Machine à mots : Parle de Noémi Lefebvre

Noémi Lefèvre, Parle (détail couverture)

« Parle est une rhétorique pure qui court après la vie » (Tais-toi)

Après son très remarqué Poétique de l’emploi paru en 2018, Noémi Lefebvre publie aux Éditions Verticales Parle, accompagné de Tais-toi qui lui sert, en quelque sorte, de postface. Avec ce cinquième ouvrage dont elle précise dans Tais-toi qu’il n’est ni roman, ni poésie, ni théâtre, non plus que pièce radiophonique ou cinéma, elle met en place un dispositif original, différent de ses livres précédents, tout en réorchestrant plusieurs de ses motifs de prédilection à travers une écriture qui privilégie une dynamique verbale d’une grande force critique.

Le texte, très court, de Parle (quelque 80 pages), prend pour objet une question d’apparence minuscule : la répartition d’un lot de petites cuillères à la suite de ce qu’on imagine être un inventaire après décès. Il s’organise à travers une alternance de voix anonymes et indéterminées en nombre qui s’adressent en une succession rapide de très courtes répliques, à un destinataire tout aussi anonyme qui est sommé de parler tout en étant condamné au silence aussi longtemps que dure l’échange — d’où le caractère éminemment paradoxal de l’injonction qui donne son titre à l’ouvrage.

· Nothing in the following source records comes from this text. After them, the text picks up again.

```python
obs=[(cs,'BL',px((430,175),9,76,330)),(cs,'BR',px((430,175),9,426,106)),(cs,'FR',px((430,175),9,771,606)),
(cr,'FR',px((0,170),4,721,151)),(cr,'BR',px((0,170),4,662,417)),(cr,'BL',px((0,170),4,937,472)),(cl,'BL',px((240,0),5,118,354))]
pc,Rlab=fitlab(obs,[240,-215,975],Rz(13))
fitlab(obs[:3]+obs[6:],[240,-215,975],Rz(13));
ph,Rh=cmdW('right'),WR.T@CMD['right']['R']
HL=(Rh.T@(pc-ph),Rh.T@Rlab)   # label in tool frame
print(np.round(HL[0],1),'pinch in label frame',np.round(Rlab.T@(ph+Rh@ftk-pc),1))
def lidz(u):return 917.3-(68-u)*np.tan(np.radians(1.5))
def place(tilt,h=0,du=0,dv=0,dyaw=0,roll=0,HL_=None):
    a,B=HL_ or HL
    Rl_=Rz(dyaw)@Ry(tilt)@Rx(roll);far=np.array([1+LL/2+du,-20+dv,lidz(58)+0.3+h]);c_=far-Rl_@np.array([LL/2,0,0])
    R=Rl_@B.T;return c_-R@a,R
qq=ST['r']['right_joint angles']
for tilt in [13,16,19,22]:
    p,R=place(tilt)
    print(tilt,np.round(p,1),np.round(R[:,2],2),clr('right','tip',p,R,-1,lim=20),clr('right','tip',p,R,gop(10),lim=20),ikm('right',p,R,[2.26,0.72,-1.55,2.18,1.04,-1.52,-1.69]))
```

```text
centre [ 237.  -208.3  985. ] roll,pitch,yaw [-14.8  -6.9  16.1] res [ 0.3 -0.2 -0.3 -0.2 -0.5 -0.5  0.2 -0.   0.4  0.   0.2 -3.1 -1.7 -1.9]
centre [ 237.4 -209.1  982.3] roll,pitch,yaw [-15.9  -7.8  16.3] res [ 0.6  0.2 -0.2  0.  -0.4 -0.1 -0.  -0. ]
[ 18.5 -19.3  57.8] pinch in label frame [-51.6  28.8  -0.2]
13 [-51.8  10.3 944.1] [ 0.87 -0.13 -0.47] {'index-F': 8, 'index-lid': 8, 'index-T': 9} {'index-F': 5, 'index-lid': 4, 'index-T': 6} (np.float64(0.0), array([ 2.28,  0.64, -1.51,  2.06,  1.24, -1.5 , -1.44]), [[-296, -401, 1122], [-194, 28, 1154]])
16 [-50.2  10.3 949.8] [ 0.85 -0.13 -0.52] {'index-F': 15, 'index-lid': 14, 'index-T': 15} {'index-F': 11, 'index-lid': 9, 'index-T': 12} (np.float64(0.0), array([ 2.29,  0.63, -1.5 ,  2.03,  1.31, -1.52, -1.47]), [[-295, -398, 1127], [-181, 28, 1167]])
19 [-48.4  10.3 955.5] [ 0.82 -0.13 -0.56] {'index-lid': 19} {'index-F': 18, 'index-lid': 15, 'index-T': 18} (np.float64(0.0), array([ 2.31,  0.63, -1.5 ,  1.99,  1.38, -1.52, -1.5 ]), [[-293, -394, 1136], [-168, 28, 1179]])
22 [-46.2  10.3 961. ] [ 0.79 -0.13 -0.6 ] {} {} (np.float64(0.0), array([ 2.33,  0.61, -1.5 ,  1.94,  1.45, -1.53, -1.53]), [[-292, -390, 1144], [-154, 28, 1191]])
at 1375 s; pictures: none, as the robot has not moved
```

Peu importe qui sont ces voix puisque leur anonymat même est central. L’enjeu du texte n’est pas leur individualisation mais, bien au contraire, la dimension collective qu’acquièrent leurs interventions respectives à travers les reprises et modulations qu’elles ne cessent d’opérer de réplique en réplique. Quant à leur interlocuteur muet, il se retrouve en quelque sorte cerné par un discours que l’écriture pousse avec jubilation vers l’absurde et le burlesque pour mieux en interroger les présupposés, les contradictions et les apories.

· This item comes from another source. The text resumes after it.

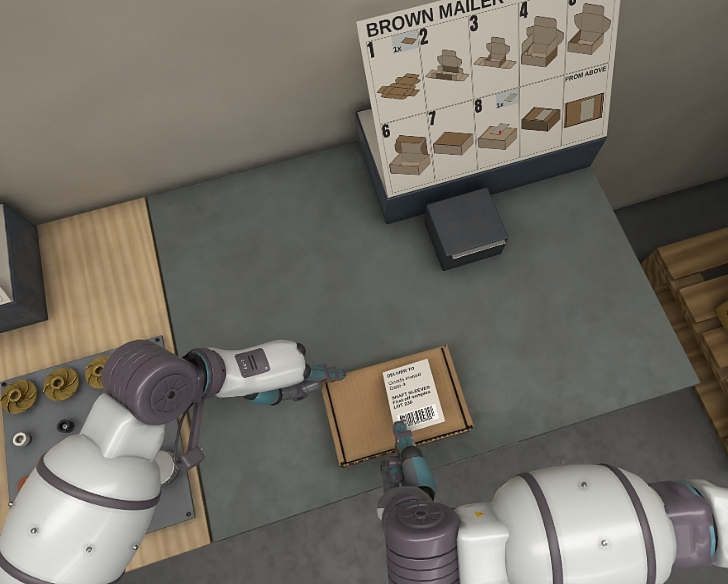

Alternance des voix et dynamique de l’écriture

Jouant sur la succession rapide de répliques souvent très courtes qui rebondissent d’un locuteur anonyme à l’autre, l’auteur réutilise de manière libre et personnelle le vieux procédé de la stichomythie pour donner au texte son rythme propre grâce à une découpe des phrases qui lui confère à la fois son énergie et ce potentiel de « dinguerie » que Noémi Lefebvre évoque dans sa postface. Le texte relève par là d’une dynamique qui est celle du ressassement : non point un ressassement qui ralentirait, voire immobiliserait le discours jusqu’à le menacer d’extinction mais, bien au contraire, un ressassement qui utilise la répétition et la reprise pour en augmenter la puissance cinétique tout en le structurant à travers le retour de quelques formules qui, revenant régulièrement et quasiment à l’identique, servent en quelque sorte de leitmotivs. S’enchainant sur un rythme soutenu, les prises de paroles tendent en effet à prendre appui syntaxiquement l’une sur l’autre, à se relayer (l’une complétant un énoncé que la précédente laisse souvent inachevé) et à renchérir pour mieux cerner, voire emprisonner, leur interlocuteur, et ce d’autant que leurs contenus respectifs semblent tous converger comme à la recherche d’une sorte d’unanimité salvatrice. Elles usent d’ailleurs très largement d’un « nous » qui les réunit en tant que sujet de l’énonciation et recourent tout aussi largement à des énoncés à valeur de vérité générale.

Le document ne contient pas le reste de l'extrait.